- Key visual

恋愛フロップス (Ren'ai Furoppusu)
- Genre: Harem; Romantic comedy; Science fiction;
- Created by: Love Flops Project
- Written by: Love Flops Project
- Illustrated by: Ryūdai Ishizaka
- Published by: Hakusensha
- Magazine: Young Animal
- Original run: June 24, 2022 – July 28, 2023
- Volumes: 3
- Directed by: Nobuyoshi Nagayama
- Produced by: Shō Tanaka; Tomoyuki Oowada; Jōtarō Ishigami; Toyokazu Nakahigashi; Akihiro Sotokawa; Takahiro Hibi; Shuka Nishimae; Yuuka Katō; Takuji Wada;
- Written by: Ryō Yasumoto
- Music by: Kenichiro Suehiro
- Studio: Passione
- Licensed by: Sentai Filmworks
- Original network: AT-X, Tokyo MX, KBS Kyoto, SUN, BS11, TVA
- Original run: October 12, 2022 – December 28, 2022
- Episodes: 12
- Anime and manga portal

= Love Flops =

Japanese anime television series

Love Flops (恋愛フロップス, Ren'ai Furoppusu) is an original Japanese anime television series produced by Kadokawa Corporation, animated by Passione, and directed by Nobuyoshi Nagayama. It follows a high school student whose life is turned upside down after he has a fateful encounter with five girls on his way to school.

The series aired from October to December 2022 on AT-X and other networks. Sentai Filmworks the licensed the series for English-speaking regions, streaming it on its Hidive platform with an English dub that premiered in November 2023.

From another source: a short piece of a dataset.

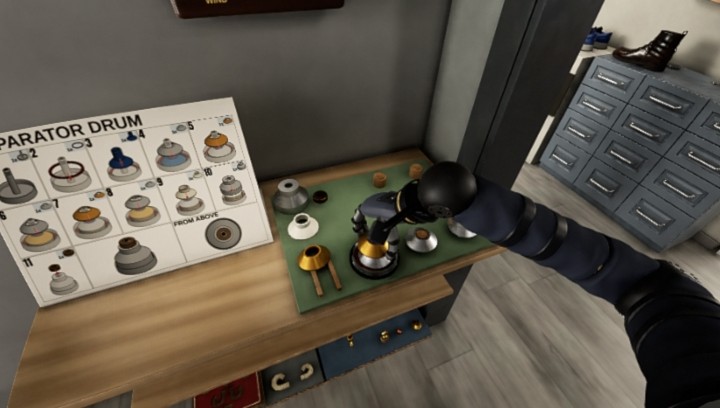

A manga adaptation by Ryūdai Ishizaka was serialized in Hakusensha's Young Animal magazine from June 2022 to July 2023.

==Plot==
One day before going to school, Asahi Kashiwagi watches a fortune telling program on television. Every prediction turns out to be true when he encounters five girls along the way, with each one eventually giving him a love confession. Asahi now has to find a way to deal with this unexpected situation.

==Characters==
===Main characters===
- Asahi Kashiwagi (柏樹 朝, Kashiwagi Asahi)

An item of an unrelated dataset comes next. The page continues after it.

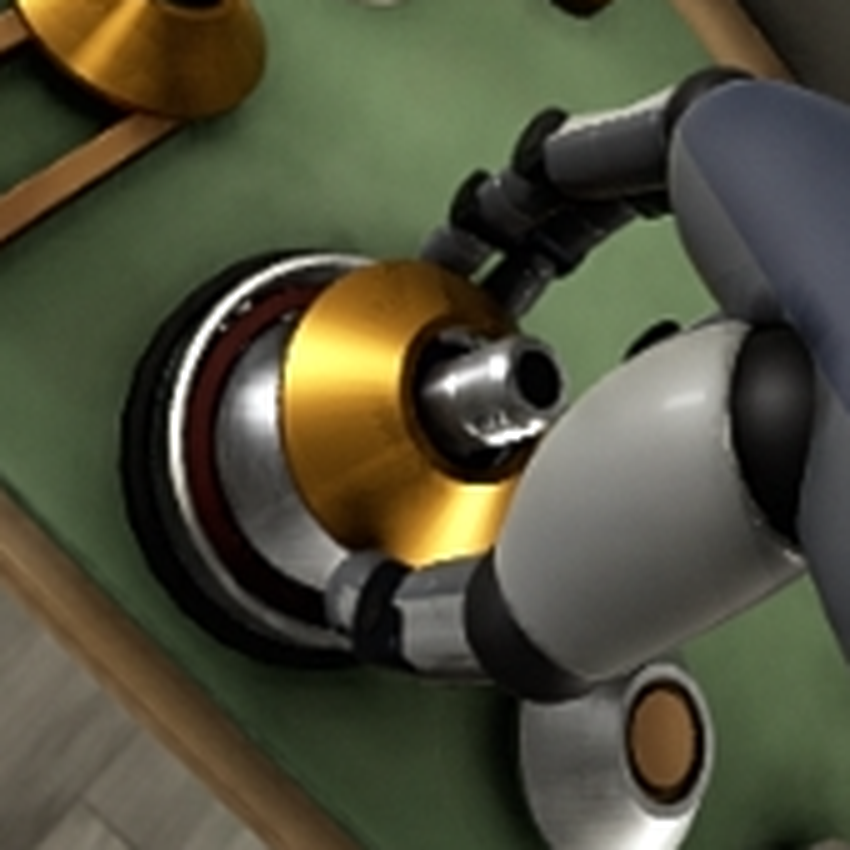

A high school boy who receives five love confessions on a first day of school after seeing a fortune telling program on television. It is later revealed that he was recruited for a virtual reality program to experience a computer generated world with simulated characters.
- Aoi Izumisawa (和泉沢 愛生, Izumisawa Aoi)

A Japanese student and one of Asahi's classmates. She wears glasses, and has a bright and cheerful personality. She is also a talented cook for her housemates. It is later revealed that she is actually a simulated character and that she was the first among the artificial intelligence girls to be created. Because of this, she is said to be the most similar to the AI girls' base, Asahi's childhood friend, Ai Izawa.
- Amelia Irving (アメリア・アーヴィング, Ameria Āvingu)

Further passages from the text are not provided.